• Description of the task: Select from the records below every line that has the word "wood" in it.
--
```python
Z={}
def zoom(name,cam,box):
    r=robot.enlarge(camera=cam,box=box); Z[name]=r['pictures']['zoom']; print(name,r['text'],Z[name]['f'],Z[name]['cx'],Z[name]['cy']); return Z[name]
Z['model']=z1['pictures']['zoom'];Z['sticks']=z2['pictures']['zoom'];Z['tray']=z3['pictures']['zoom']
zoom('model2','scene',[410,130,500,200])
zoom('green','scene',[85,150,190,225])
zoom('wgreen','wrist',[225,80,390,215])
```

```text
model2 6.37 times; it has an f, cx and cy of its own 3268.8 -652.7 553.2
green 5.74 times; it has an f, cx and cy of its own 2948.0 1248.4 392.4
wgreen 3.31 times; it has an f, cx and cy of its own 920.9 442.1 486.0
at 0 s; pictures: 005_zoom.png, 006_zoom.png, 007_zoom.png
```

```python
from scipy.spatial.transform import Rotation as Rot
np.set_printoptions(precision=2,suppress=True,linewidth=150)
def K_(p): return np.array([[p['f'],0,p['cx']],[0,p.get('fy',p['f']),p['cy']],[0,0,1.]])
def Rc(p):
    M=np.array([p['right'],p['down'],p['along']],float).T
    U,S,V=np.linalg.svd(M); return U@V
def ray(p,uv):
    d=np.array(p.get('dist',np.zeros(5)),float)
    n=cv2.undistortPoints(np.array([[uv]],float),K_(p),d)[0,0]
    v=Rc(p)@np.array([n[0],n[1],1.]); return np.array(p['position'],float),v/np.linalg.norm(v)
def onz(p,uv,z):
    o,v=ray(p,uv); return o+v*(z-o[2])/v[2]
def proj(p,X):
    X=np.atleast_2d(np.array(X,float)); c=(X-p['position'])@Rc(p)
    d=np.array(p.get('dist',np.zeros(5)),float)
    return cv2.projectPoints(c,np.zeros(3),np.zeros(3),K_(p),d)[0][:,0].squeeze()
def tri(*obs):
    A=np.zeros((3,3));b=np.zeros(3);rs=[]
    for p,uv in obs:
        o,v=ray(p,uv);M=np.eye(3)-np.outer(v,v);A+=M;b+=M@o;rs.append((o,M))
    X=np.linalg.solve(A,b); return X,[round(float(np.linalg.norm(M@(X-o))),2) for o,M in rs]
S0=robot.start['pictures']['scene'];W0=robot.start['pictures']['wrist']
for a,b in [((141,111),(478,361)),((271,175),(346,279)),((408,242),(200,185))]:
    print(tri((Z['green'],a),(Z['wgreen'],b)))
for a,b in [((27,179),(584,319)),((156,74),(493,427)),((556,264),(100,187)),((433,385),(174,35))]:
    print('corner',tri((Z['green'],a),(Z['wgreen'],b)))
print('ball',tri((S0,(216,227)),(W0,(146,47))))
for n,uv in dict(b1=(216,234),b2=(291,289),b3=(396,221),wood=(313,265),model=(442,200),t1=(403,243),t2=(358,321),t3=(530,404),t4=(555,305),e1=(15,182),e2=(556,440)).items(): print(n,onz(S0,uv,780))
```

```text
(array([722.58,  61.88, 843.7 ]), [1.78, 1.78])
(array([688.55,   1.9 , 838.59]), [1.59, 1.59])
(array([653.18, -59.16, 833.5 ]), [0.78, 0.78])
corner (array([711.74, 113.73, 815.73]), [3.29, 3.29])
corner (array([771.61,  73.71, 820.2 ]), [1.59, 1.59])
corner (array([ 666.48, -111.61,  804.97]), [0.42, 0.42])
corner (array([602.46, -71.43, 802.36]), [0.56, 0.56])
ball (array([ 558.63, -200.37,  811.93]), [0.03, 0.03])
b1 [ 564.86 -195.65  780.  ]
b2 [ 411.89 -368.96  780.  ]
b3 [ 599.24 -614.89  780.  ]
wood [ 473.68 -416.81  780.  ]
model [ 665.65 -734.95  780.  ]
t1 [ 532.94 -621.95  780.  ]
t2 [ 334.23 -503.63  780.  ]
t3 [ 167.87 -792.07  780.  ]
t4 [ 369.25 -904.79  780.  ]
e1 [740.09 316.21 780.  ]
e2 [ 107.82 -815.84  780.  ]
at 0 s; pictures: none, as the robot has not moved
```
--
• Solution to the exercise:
for n,uv in dict(b1=(216,234),b2=(291,289),b3=(396,221),wood=(313,265),model=(442,200),t1=(403,243),t2=(358,321),t3=(530,404),t4=(555,305),e1=(15,182),e2=(556,440)).items(): print(n,onz(S0,uv,780))
wood [ 473.68 -416.81  780.  ]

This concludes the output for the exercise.